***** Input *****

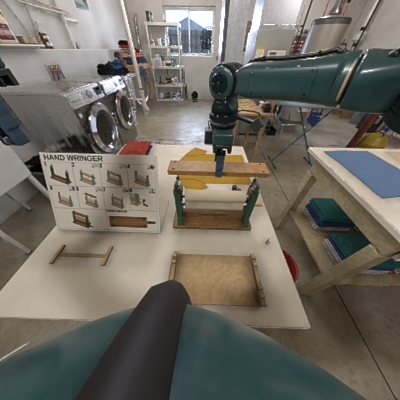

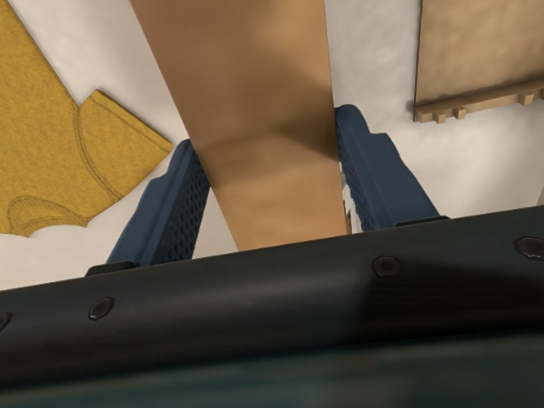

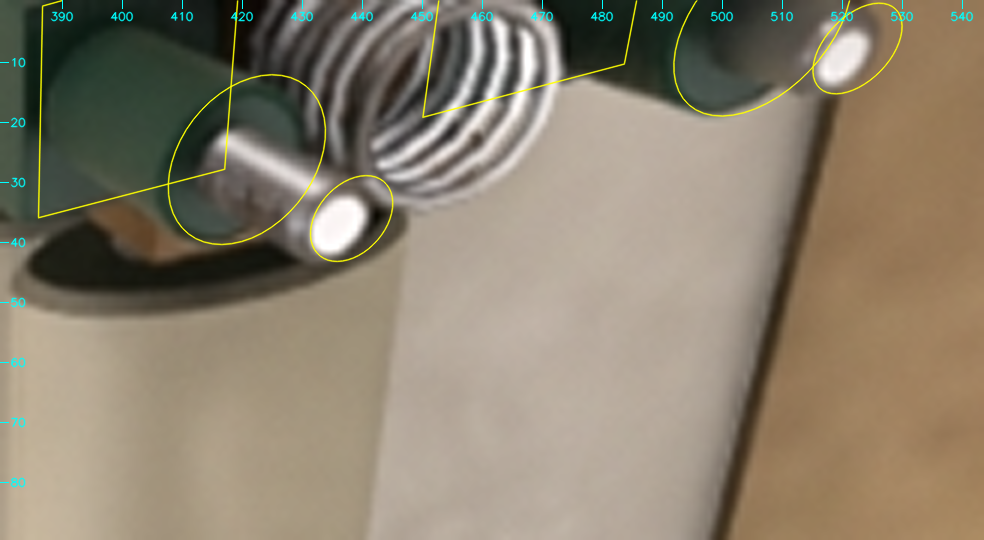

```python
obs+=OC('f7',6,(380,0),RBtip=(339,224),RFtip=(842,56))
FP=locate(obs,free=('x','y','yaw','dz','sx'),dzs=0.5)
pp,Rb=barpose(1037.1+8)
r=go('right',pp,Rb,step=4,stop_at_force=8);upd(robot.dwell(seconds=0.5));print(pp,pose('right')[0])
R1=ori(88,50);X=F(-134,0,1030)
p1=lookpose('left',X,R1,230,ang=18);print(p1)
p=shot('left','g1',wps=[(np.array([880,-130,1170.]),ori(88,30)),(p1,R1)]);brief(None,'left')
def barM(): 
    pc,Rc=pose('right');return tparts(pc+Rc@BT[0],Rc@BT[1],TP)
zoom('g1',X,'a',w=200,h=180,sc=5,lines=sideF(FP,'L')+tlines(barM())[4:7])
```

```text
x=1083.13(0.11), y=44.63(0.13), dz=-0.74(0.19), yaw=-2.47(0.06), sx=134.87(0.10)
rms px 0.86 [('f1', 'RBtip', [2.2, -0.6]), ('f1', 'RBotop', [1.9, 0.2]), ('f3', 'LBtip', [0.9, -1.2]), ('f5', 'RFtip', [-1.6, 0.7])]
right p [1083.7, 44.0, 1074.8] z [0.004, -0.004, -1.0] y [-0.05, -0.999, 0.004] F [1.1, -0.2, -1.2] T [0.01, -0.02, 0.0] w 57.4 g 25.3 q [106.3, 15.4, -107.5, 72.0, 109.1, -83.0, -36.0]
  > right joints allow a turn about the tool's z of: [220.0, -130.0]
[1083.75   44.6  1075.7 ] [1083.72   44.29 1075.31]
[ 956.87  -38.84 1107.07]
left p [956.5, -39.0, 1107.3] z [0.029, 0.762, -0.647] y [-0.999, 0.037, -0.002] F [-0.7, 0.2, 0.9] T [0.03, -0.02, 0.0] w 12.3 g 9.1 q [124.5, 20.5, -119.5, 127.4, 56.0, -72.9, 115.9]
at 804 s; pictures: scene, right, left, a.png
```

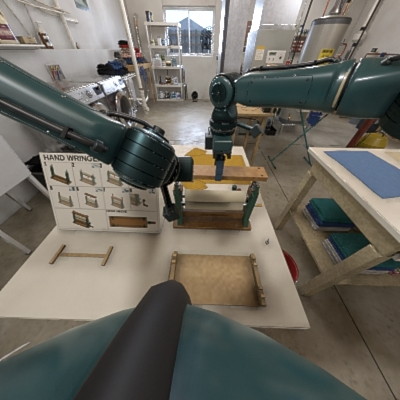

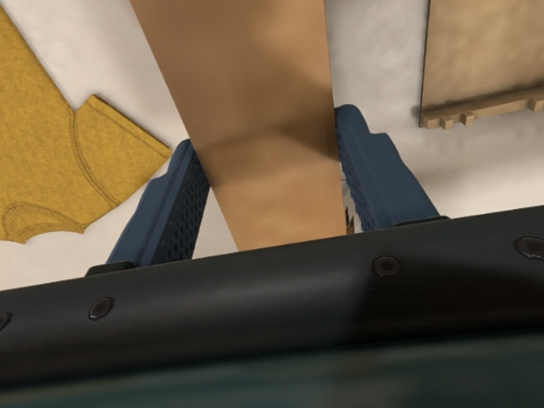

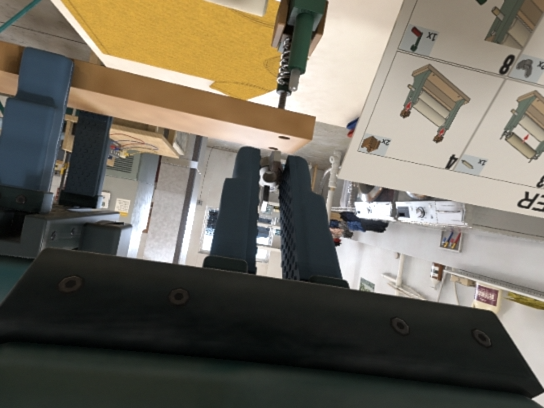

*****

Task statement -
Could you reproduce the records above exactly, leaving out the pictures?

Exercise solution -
```python
obs+=OC('f7',6,(380,0),RBtip=(339,224),RFtip=(842,56))
FP=locate(obs,free=('x','y','yaw','dz','sx'),dzs=0.5)
pp,Rb=barpose(1037.1+8)
r=go('right',pp,Rb,step=4,stop_at_force=8);upd(robot.dwell(seconds=0.5));print(pp,pose('right')[0])
R1=ori(88,50);X=F(-134,0,1030)
p1=lookpose('left',X,R1,230,ang=18);print(p1)
p=shot('left','g1',wps=[(np.array([880,-130,1170.]),ori(88,30)),(p1,R1)]);brief(None,'left')
def barM(): 
    pc,Rc=pose('right');return tparts(pc+Rc@BT[0],Rc@BT[1],TP)
zoom('g1',X,'a',w=200,h=180,sc=5,lines=sideF(FP,'L')+tlines(barM())[4:7])
```

```text
x=1083.13(0.11), y=44.63(0.13), dz=-0.74(0.19), yaw=-2.47(0.06), sx=134.87(0.10)
rms px 0.86 [('f1', 'RBtip', [2.2, -0.6]), ('f1', 'RBotop', [1.9, 0.2]), ('f3', 'LBtip', [0.9, -1.2]), ('f5', 'RFtip', [-1.6, 0.7])]
right p [1083.7, 44.0, 1074.8] z [0.004, -0.004, -1.0] y [-0.05, -0.999, 0.004] F [1.1, -0.2, -1.2] T [0.01, -0.02, 0.0] w 57.4 g 25.3 q [106.3, 15.4, -107.5, 72.0, 109.1, -83.0, -36.0]
  > right joints allow a turn about the tool's z of: [220.0, -130.0]
[1083.75   44.6  1075.7 ] [1083.72   44.29 1075.31]
[ 956.87  -38.84 1107.07]
left p [956.5, -39.0, 1107.3] z [0.029, 0.762, -0.647] y [-0.999, 0.037, -0.002] F [-0.7, 0.2, 0.9] T [0.03, -0.02, 0.0] w 12.3 g 9.1 q [124.5, 20.5, -119.5, 127.4, 56.0, -72.9, 115.9]
at 804 s; pictures: scene, right, left, a.png
```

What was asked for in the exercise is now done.